Dopo il sontuoso e classico allestimento del centenario curato da Giuseppe Patroni Griffi (teletrasmesso nel 1996 con protagonisti Luciano Pavarotti, Mirella Freni e Nicolaj Ghiaurov) e la graffiante attualizzazione compiuta alcuni anni fa da Alex Ollé, si è optato ora per una messinscena filologica per la quale i registi Paolo Gavazzeni e Piero Maranghi hanno ricostruito l’allestimento originalepartendo dai bozzetti realizzati da Adolf Hohenstein per la prima rappresentazione oggi custoditi presso l’Archivio storico di Ricordi.
Fa una certa emozione rivedere oggi scenografie fatte di pannelli e teli dipinti (realizzati con cura da Leila Fteita e Rinaldo Rinaldi) con i costumi frutto del sapiente lavoro di Nicoletta Ceccolini.Il risultato non è stato uno sterile esercizio di stile per confezionare uno spettacolo destinato al pubblico più tradizionalista, agli ascoltatori che molti, non sempre simpaticamente, definiscono le “care salme”. La Bohème che abbiamo visto ci ha colpito per freschezza (complice anche un cast vocale giovane e particolarmente affiatato) e per la sua commovente semplicità, forse qualcuno potrà dire naif, nel riportarci schiettamente nella spensierata povertà del quartiere latino sotto il regno Luigi Filippo. Una Bohème antica ma allo stesso tempo anche nuova, nel far piazza pulita di incrostazioni che hanno sovraccaricato e a volte edulcorato la vicenda.
Certo le esigenze del distanziamento fisico hanno spinto verso una recitazione piuttosto statica che poco o nulla ha comunque tolto alla spontaneità e sincerità di sentimenti espressi dai personaggi. A venticinque anni dalla Bohème del centenario, Daniel Oren è tornato al Regio in stato di grazia con una direzione ispirata e rifinita nel respiro, nella resa dei colori e nell’attenta ed elegante intesa con le voci.
Tecnica rigorosa e voce dallo smalto radioso, magnificamente sviluppata e potente negli acuti, Ivàn Ayòn Rivas è stato un Rodolfo ingenuamente tenero più che piacione, spigliato e accattivante anche dal punto di vista scenico. Oltre alla sicurezza musicale, il giovane tenore peruviano (non ancora trentenne) ha sfoggiato un fraseggio curato e una straordinaria proprietà d’accento. Qualità non così comuni per un artista straniero e anagraficamente ancora in erba.

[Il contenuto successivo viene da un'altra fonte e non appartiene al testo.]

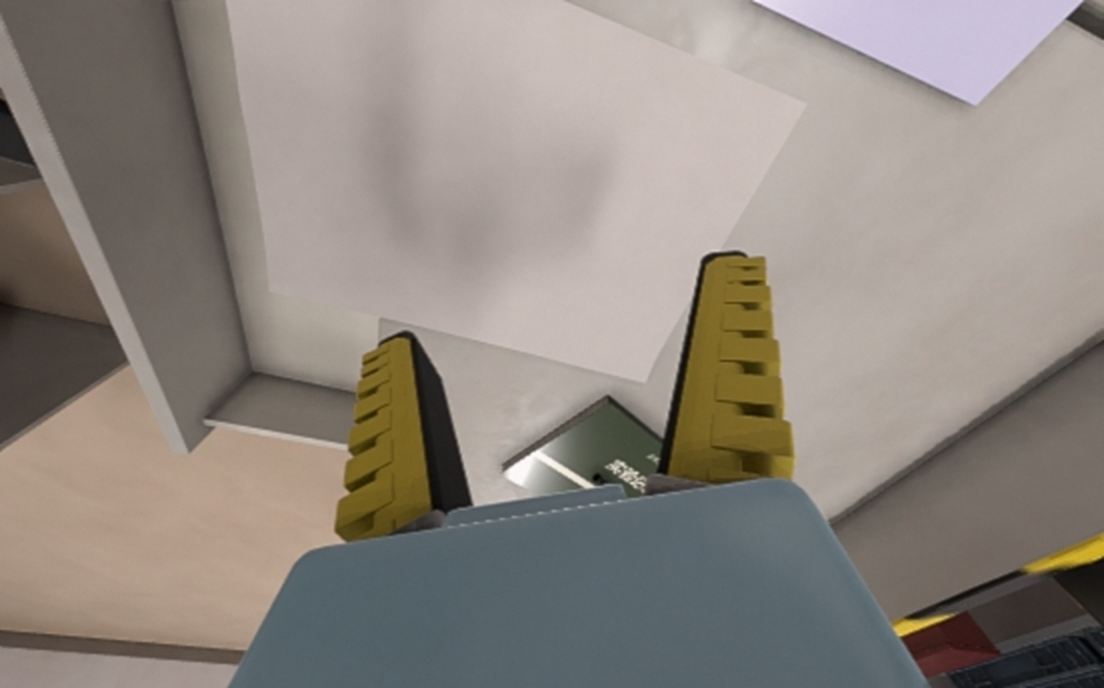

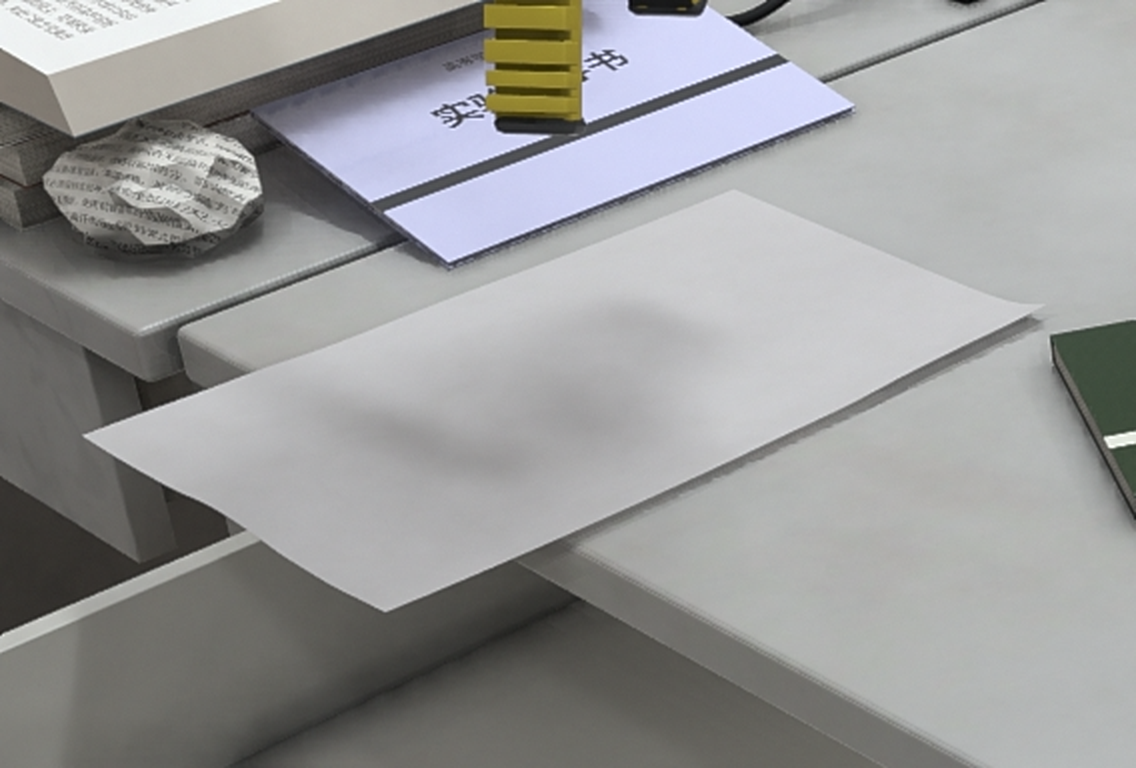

Determinata nei propri sentimenti più che fragile fanciulla minata dal “mal di petto”, la Mimì di Maria Teresa Leva ci è piaciuta per consapevolezza interpretativa (sappiamo che l’artista ama approfondire a lungo i personaggi che deve affrontare) e per brillantezza e vocale. Ignara delle sdolcinature di tante Mimì “d’antan”, il soprano ha mostrato non solamente una buona espansione vacale ma anche una eccellente varietà di colori e sfumature, capace di modulare dal lirismo sognante del primo atto, al canto disinvolto e festaiolo del secondo, alla drammatica consapevolezza del proprio destino nel terzo, alla soavità crepuscolare dell’ultimo.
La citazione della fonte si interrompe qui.